Edison International (EIX) is an American electric utility company. It operates through subsidiaries Southern California Edison and Edison Energy.

For Q3 2021, Edison International reported adjusted EPS of $1.69, compared to $1.67 in the same quarter a year ago but missed the consensus estimate of $1.76. For full-year 2021, the company anticipated EPS in the band of $4.42 to $4.52.

Edison plans to distribute a quarterly dividend of $0.70 per share on January 31 to shareholders of record on December 30, 2021. EIX currently offers a dividend yield of 4.16%, compared to a sector average of 2.90%.

With this in mind, we used TipRanks to take a look at the risk factors for Edison.

Risk Factors

According to the new TipRanks Risk Factors tool, Edison International’s main risk category is Finance and Corporate, representing 51% of the total 51 risks identified for the stock. Production and Legal & Regulatory are the next two major risk categories at 20% and 14%, respectively. The company has recently updated its profile with one new risk factor under the Tech and Innovation category, which represents 4% of its total risks.

Edison informs investors that its systems and infrastructure have become targets of cyber and physical attacks. It mentions that the U.S. intelligence community has cautioned that foreign powers could launch cyberattacks to disrupt critical U.S. infrastructure such as electrical distribution networks. Additionally, financially motivated criminals could expand their targets in the U.S. in the coming years. 

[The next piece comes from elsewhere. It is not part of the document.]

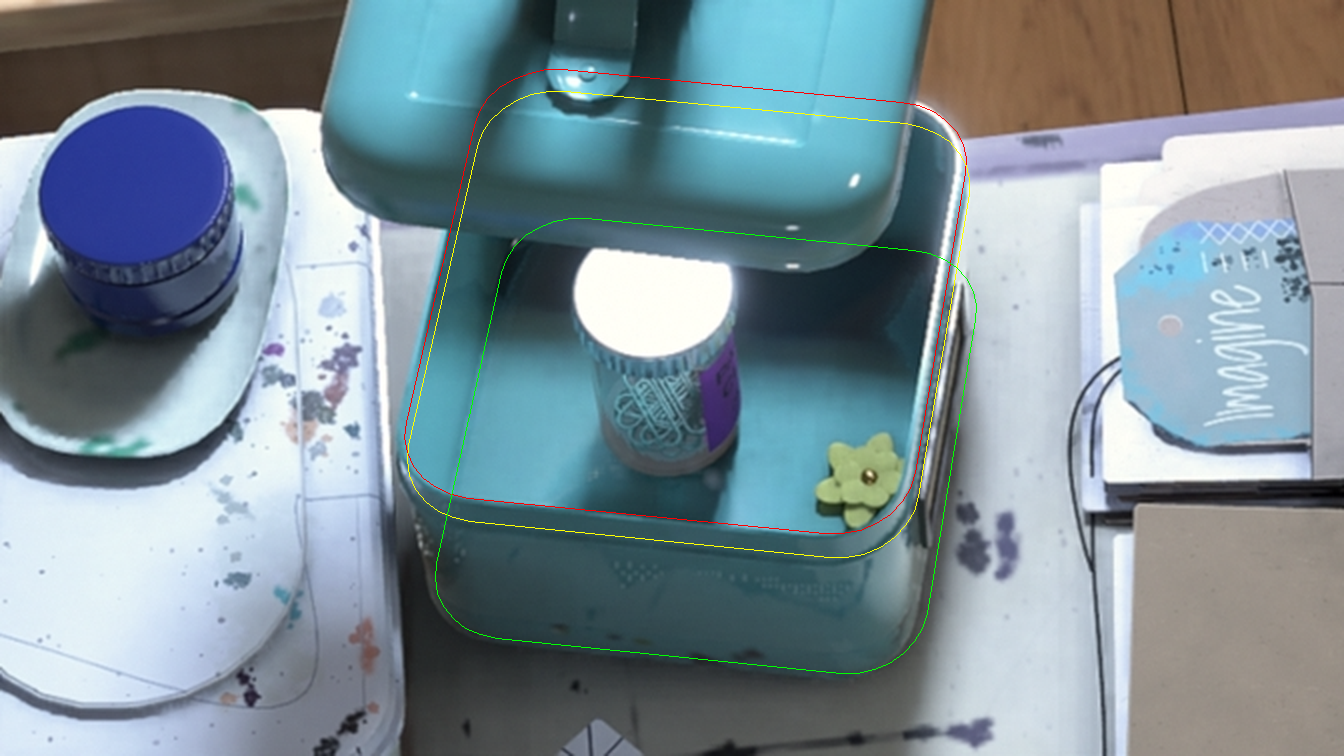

Edison warns that if its systems and infrastructure were to be breached, it might be unable to deliver electricity to customers, which may lead to a material financial loss. Furthermore, a breach could damage Edison’s reputation and trigger lawsuits against the company, all of which could adversely impact Edison’s operating results and financial condition.

The Finance and Corporate risk factor’s sector average is 34%, below Edison’s 51%. Edison’s stock has climbed about 4.3% over the past year. 

Analysts’ Take

Argus analyst Gary Hovis recently reiterated a Buy rating on Edison International stock and raised the price target to $73 from $68. Hovis’ new price target suggests 13.42% upside potential. The analyst observed that Edison operates in a favorable regulatory environment and its financial strength is improving. Moreover, Hovis noted that Edison is benefiting from investments in alternative energy facilities.

Consensus among analysts is a Moderate Buy based on 3 Buys and 3 Holds. The average Edison International price target of $70.17 implies 9.03% upside potential to current levels.